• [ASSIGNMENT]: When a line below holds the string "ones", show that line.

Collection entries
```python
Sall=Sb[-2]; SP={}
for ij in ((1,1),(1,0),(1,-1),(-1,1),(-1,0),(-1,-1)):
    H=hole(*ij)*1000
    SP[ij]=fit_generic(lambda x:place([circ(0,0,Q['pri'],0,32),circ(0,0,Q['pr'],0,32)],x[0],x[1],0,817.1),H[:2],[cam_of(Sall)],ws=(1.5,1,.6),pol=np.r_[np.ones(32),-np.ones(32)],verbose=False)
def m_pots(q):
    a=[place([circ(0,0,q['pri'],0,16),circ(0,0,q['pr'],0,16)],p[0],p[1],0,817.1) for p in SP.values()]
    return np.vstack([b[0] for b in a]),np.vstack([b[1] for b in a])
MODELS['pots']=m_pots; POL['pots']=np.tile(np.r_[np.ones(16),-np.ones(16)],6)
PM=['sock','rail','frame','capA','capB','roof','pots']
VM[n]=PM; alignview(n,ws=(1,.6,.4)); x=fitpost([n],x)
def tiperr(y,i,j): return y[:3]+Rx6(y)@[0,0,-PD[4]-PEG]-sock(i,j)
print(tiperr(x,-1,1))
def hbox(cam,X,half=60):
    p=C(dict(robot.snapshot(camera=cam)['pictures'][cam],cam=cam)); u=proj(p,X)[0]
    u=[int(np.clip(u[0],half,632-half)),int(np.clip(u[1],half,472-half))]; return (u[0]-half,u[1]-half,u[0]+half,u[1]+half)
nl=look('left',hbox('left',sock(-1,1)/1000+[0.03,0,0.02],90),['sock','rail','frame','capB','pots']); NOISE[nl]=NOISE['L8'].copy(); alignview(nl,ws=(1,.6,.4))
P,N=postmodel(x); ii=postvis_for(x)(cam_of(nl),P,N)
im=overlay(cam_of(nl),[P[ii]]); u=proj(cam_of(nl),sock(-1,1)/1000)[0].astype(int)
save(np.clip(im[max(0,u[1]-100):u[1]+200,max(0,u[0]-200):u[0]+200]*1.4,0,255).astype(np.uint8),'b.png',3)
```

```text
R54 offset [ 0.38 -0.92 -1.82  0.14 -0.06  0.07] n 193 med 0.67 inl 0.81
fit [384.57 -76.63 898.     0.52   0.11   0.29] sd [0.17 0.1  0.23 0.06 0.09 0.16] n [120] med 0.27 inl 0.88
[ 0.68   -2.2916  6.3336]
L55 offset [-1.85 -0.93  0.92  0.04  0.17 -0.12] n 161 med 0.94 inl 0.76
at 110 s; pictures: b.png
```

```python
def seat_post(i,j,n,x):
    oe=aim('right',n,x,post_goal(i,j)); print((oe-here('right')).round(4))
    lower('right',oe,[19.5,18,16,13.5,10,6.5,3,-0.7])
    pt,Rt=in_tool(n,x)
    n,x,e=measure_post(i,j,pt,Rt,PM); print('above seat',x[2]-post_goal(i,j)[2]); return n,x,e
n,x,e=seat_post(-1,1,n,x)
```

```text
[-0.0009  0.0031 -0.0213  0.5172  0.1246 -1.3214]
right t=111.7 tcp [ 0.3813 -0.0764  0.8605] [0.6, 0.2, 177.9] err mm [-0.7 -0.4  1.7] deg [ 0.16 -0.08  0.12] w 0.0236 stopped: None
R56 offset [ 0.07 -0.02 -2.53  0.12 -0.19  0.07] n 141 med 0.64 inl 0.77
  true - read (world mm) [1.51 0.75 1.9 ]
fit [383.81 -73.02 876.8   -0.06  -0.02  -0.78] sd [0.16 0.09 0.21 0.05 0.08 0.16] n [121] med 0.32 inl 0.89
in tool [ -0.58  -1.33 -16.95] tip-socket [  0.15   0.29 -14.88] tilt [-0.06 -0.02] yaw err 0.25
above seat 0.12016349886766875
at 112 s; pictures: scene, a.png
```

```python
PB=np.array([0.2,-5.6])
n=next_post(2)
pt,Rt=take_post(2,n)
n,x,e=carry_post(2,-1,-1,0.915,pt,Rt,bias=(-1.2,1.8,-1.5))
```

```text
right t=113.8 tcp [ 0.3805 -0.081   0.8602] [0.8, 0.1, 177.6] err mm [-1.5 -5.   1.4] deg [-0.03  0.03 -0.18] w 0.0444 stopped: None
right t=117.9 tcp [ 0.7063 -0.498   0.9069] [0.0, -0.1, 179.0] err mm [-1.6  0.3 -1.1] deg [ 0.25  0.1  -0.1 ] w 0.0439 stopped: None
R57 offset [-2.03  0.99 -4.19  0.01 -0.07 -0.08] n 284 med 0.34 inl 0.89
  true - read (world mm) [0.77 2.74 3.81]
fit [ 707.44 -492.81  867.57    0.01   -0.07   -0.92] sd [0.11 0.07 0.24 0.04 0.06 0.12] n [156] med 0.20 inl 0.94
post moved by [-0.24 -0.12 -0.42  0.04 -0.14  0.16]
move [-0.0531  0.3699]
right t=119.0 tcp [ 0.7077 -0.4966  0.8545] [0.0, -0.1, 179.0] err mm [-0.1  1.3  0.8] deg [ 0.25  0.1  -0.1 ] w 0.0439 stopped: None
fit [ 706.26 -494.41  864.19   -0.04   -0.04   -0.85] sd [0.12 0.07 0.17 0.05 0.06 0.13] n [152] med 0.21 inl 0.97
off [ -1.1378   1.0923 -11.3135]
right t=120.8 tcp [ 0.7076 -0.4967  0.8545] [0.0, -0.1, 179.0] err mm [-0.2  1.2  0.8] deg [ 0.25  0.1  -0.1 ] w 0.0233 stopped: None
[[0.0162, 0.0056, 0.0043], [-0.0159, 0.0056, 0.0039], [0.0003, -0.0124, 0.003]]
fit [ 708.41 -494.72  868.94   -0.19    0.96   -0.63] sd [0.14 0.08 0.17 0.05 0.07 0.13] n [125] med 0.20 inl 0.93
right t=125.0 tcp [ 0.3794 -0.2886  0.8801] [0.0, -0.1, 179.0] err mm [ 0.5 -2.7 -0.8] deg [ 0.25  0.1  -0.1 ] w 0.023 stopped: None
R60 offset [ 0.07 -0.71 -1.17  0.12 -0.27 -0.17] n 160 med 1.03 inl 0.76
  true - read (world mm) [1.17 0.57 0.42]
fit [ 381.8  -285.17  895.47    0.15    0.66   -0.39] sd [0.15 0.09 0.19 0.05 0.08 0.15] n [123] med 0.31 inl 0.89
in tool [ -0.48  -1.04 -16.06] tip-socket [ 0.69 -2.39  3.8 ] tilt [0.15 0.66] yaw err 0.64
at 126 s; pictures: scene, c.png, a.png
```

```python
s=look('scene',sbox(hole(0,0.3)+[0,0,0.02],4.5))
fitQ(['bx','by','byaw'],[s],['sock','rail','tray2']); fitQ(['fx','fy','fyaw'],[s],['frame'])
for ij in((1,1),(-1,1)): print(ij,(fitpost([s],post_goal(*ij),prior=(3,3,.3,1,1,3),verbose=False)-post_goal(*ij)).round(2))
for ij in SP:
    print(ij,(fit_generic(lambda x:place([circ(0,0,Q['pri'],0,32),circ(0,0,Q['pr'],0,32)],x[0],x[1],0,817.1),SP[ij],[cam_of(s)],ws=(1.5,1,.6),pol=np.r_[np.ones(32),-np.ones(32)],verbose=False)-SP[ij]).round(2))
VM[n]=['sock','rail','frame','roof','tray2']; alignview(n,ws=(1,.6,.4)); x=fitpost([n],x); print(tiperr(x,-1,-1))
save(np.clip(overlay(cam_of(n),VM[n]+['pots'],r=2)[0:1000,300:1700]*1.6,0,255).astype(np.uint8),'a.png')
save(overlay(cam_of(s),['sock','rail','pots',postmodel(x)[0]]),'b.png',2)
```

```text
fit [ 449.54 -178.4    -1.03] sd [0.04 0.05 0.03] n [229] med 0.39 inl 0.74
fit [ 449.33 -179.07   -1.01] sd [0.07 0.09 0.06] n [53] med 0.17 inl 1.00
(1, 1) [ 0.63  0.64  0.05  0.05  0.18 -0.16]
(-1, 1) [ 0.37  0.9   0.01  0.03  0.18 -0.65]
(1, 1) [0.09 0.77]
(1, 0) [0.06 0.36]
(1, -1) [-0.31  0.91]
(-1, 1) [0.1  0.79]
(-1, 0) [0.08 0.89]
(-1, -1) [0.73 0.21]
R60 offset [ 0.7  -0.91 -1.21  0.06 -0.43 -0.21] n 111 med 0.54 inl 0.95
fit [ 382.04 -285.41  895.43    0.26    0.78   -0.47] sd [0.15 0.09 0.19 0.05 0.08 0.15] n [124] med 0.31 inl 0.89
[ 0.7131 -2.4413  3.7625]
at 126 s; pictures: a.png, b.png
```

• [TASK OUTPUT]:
    SP[ij]=fit_generic(lambda x:place([circ(0,0,Q['pri'],0,32),circ(0,0,Q['pr'],0,32)],x[0],x[1],0,817.1),H[:2],[cam_of(Sall)],ws=(1.5,1,.6),pol=np.r_[np.ones(32),-np.ones(32)],verbose=False)
MODELS['pots']=m_pots; POL['pots']=np.tile(np.r_[np.ones(16),-np.ones(16)],6)
    print(ij,(fit_generic(lambda x:place([circ(0,0,Q['pri'],0,32),circ(0,0,Q['pr'],0,32)],x[0],x[1],0,817.1),SP[ij],[cam_of(s)],ws=(1.5,1,.6),pol=np.r_[np.ones(32),-np.ones(32)],verbose=False)-SP[ij]).round(2))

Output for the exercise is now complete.